In the end, the tight-knit community couldn’t withstand London’s fast-changing socioeconomic climate. While people like Blacker helped make London the city it is today, gentrification is slowly pushing low-income families and people of color from iconic spots in the city.

It’s here that the documentary really comes into its own. Dineen brilliantly explores the tension and gaps in opportunities between first- and second-generation immigrants. African and Caribbean migrants who moved en masse to the UK in the 1950s were told if their children worked hard, they’d reach the top. But their children quickly learned that no amount of hard work would allow them to break through structural barriers to success. Their grandchildren and great-grandchildren are reckoning with those same lessons today.

The documentary also doesn’t shy away from the fact that black youth in London are badly affected by gang violence. The situation has become critical; London’s air ambulances today are more likely to be sent to respond to a stabbing or shooting than a traffic collision. Blacker believes the violence can be traced back to failures of the education system as well as a crisis of black identity. One older black man tells Dineen, “The youth don’t know anything about Africa or the West Indies.” Blacker takes Dineen to a vigil of a child killed by another child outside a school. During the vigil, a school friend of the deceased makes a passionate speech for unity: “Other cultures can be together. But we’d rather fight people and go and stab and shoot people. And it’s for what?”

To stop his youngest son, nicknamed JJ, meeting the same fate, Blacker sends him to Jamaica to finish his schooling. In England, JJ was told he didn’t belong in mainstream school; that he probably had ADHD and autism. He was seen as yet another unruly black child, and was sent home from school on a weekly occurrence.

In Jamaica, Dineen finds JJ excelling at school. He’s an A student who completed the year in the top of his class. JJ speaks of his Jamaican teachers’ high expectations of him, and most importantly, how he now feels “normal”—a subtle, but stunning, rebuke of the education system he left behind.

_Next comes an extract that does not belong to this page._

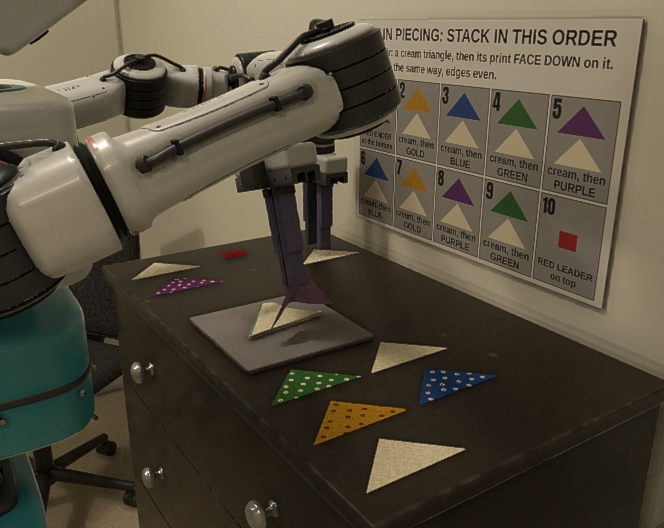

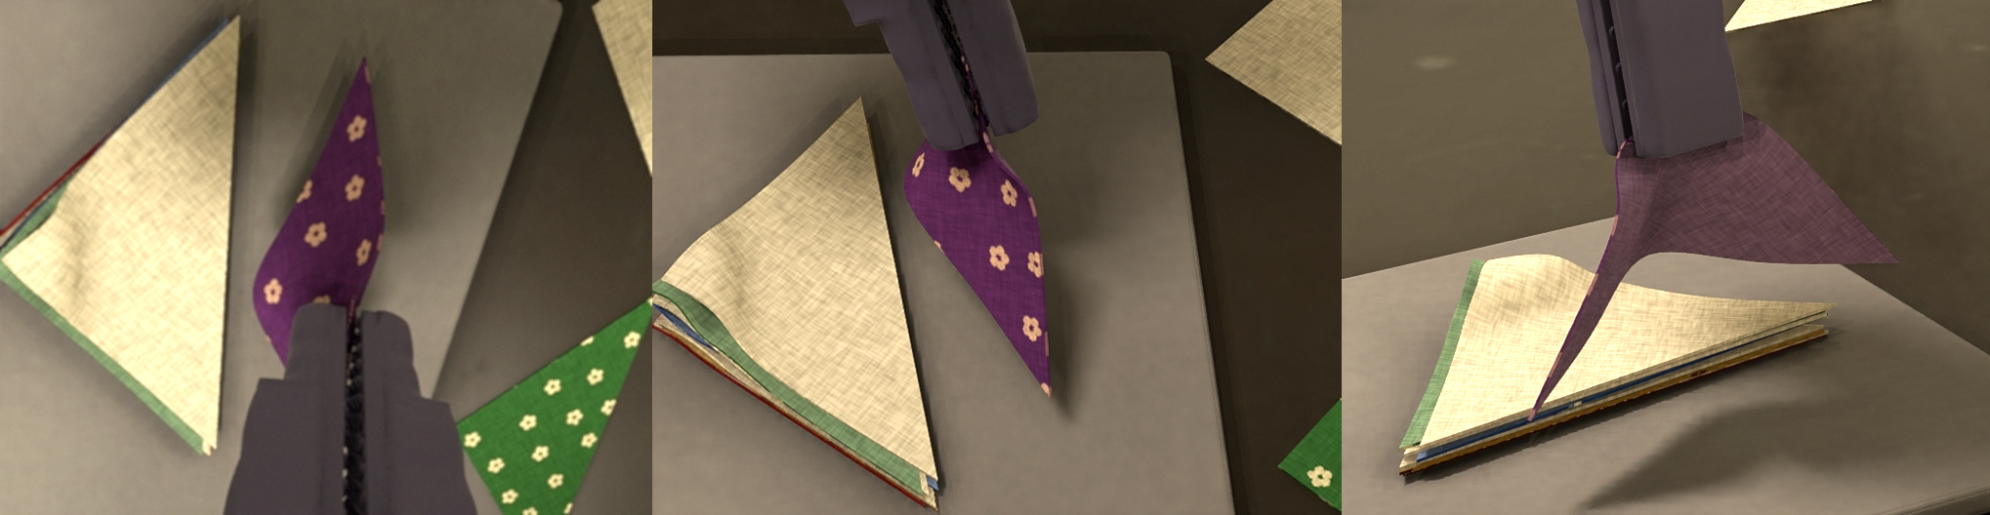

On the day of his sentencing, the judge deems Blacker to be “a failure.” The label stands in stark contrast to the words that members of the community use to describe Blacker, highlighting the enormous gap between the roles that black British people play in their communities, and how the system insists on seeing them.

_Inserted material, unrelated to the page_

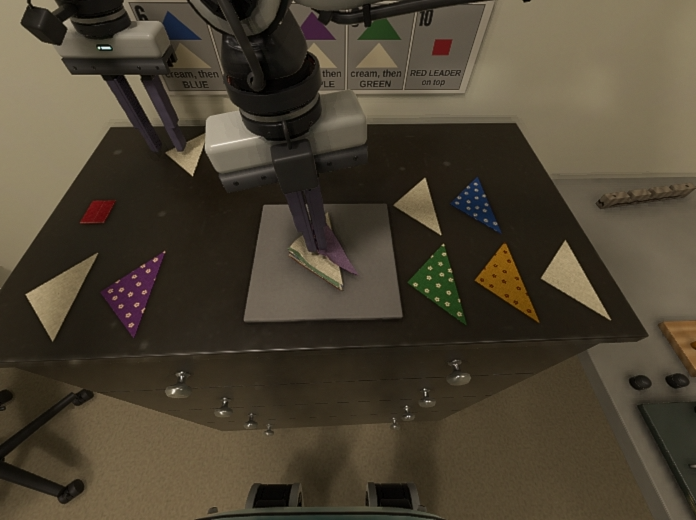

After serving 15 months, Blacker is released from prison. Once he’s out, Blacker reflects on his life in the UK. He finds his store is now a boutique dress shop. Next door is a real-estate agent advertising houses that are out of reach for his family and friends.

When asked if much has changed for the black community since he was a teenager in the 1960s, Blacker somberly answers no. He points to his own family to illustrate that point. Issues of gang violence, poor access to decent education and job training, as well as few job opportunities continue to plague the black community today. Blacker’s eldest son, Solomon, was shot in the back of the head almost a decade ago. The police have yet to find his killer, or even offer an explanation as to why Solomon was killed. Blacker describes the death of his son as a “war wound”—one he’s never really healed from.

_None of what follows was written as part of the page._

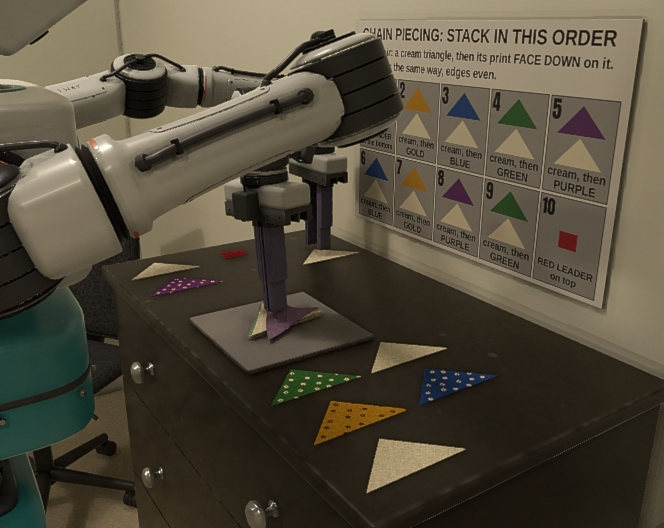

Ultimately, the documentary comes to a bitter conclusion: While Blacker has spent the vast majority of his life in Britain, it’s never made him feel at home. Toward the end of the film, Blacker brings flowers to his mother’s grave. She was the reason why he came to the UK. Now that she’s dead, he is ready to return to Jamaica. “Why would I want to stay here and suffer?” he asks.

The final scenes shows clips of Brixton on a snowy day. Garbage workers, who are all black, are seen clearing the street of rubbish. Blacker dances in the snow and sings: “England is pretty, but it’s cold.”